Tightening winter electricity supply in France due to several nuclear outages has seen a chain-reaction from other European power markets over the past six weeks, driving prices to multi-year highs, with volatility expected to continue into at least the first quarter next year.

French and German 2017 Q1 power prices have risen around 30 percent over the last six weeks to around 40 euros per megawatt hour (MWh), and British baseload Q1 2017 power has gone up around 25 percent to over 60 pounds/MWh.

Britain faces its own tight winter as domestic electricity generation fell to its lowest level in 20 years last year, increasing its reliance on imports from France which accounted for 4 percent of demand.

On Tuesday, French grid operator RTE said it might have to take measures such as power cuts in certain areas and voluntary cuts by industrial users to ensure electricity continues to be supplied to French homes this winter.

Natural gas, however, is relatively cheap as a fuel to generate electricity, compared to coal which has risen to multi-year highs.

"The spread, or the profits, the power generator will make for each megawatt of electricity it generates will be significantly higher than several months ago," said Tom Heggarty, research manager, primary fuel fundamentals at Wood Mackenzie.

"That will particularly benefit gas generators because we have seen a real strengthening in coal prices.

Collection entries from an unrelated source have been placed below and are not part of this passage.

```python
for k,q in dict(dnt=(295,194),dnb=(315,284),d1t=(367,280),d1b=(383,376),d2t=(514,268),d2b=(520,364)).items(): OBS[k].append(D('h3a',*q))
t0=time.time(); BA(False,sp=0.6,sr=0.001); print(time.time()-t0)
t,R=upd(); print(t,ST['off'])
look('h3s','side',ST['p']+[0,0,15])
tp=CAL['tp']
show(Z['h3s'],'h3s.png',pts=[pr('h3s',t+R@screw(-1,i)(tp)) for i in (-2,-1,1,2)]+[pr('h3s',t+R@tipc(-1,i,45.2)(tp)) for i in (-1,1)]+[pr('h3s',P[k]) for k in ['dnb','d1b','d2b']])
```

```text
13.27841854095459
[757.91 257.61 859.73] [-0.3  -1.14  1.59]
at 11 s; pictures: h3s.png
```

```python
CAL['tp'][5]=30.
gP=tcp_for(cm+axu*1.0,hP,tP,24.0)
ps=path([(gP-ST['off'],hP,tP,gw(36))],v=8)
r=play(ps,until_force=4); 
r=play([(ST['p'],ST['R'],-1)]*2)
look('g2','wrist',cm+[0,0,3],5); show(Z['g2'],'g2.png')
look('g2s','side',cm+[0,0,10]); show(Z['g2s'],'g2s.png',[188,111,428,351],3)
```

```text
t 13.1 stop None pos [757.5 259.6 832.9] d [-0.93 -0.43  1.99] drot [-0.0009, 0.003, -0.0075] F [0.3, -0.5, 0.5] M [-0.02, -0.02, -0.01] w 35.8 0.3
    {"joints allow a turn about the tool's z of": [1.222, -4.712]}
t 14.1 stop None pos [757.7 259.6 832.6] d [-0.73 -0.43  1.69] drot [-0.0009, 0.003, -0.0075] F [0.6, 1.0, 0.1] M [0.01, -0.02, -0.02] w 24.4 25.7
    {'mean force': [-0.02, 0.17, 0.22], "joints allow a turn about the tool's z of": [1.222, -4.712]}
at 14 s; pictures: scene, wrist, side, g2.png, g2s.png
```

The gas price has not strengthened enormously over the past few months but the price they receive for what they generate has gone up a lot."


Gas-fired power plant operators such as Centrica (LSE: CNA.L - news) and SSE (LSE: SSE.L - news) in Britain will benefit the most because the UK also has an additional carbon tax in place which raises the cost of producing power from coal even more than in Europe.

Large German utilities which can switch to gas from coal such as RWE (LSE: 0FUZ.L - news) also stand to benefit, as well as Russian gas exporter Gazprom.

"There is obviously a lot of extra gas demand across Europe as a result of the French nuclear situation. Gas producers are doing well out of it - Gazprom especially is able to sell a lot more into Europe without prices being suppressed," a source at a trading house said.

"They can almost sell unlimited volumes and because there's higher Asian liquefied natural gas (LNG) demand they are not seeing as much competition for market share from LNG producers, who are focusing on India, Korea and the Middle East (instead of Europe)," the source added.

The current series of unplanned nuclear reactor outages for safety inspections in France could reduce EDF's earnings by at least 1 billion euros, Les Echos reported.

The company has issued two profit warnings and cut its French nuclear output target three times this year.

"For EDF, we estimate that an additional 10 terrawatt hours of loss in nuclear output will hit earnings per share by 7 percent - this assumes that the lost nuclear output is contracted at 35 euros/MWh and is bought in the wholesale market at a similar price," analysts at investment bank Jefferies said.

All power generators hedge future output to lock in fuel prices and limit the impact of spot price swings on earnings.

EDF does not disclose its hedging policy but is likely to have followed a similar approach to other large European utilities and has hedged forward power sales for the rest of this year, most of next year and perhaps beyond.

"As a result ... EDF is unlikely to benefit from rising power prices to offset the expected shortfall in volumes, a credit negative," Paul Marty, vice president and senior credit officer at Moody's Investor Service, said in a note.

Consumers will also face higher power bills this winter as wholesale price rises are passed onto the retail market.

"EDF is going to have to pull back on how much it exports during the winter months which will drive up wholesale power prices and get passed onto the consumer," Heggarty said.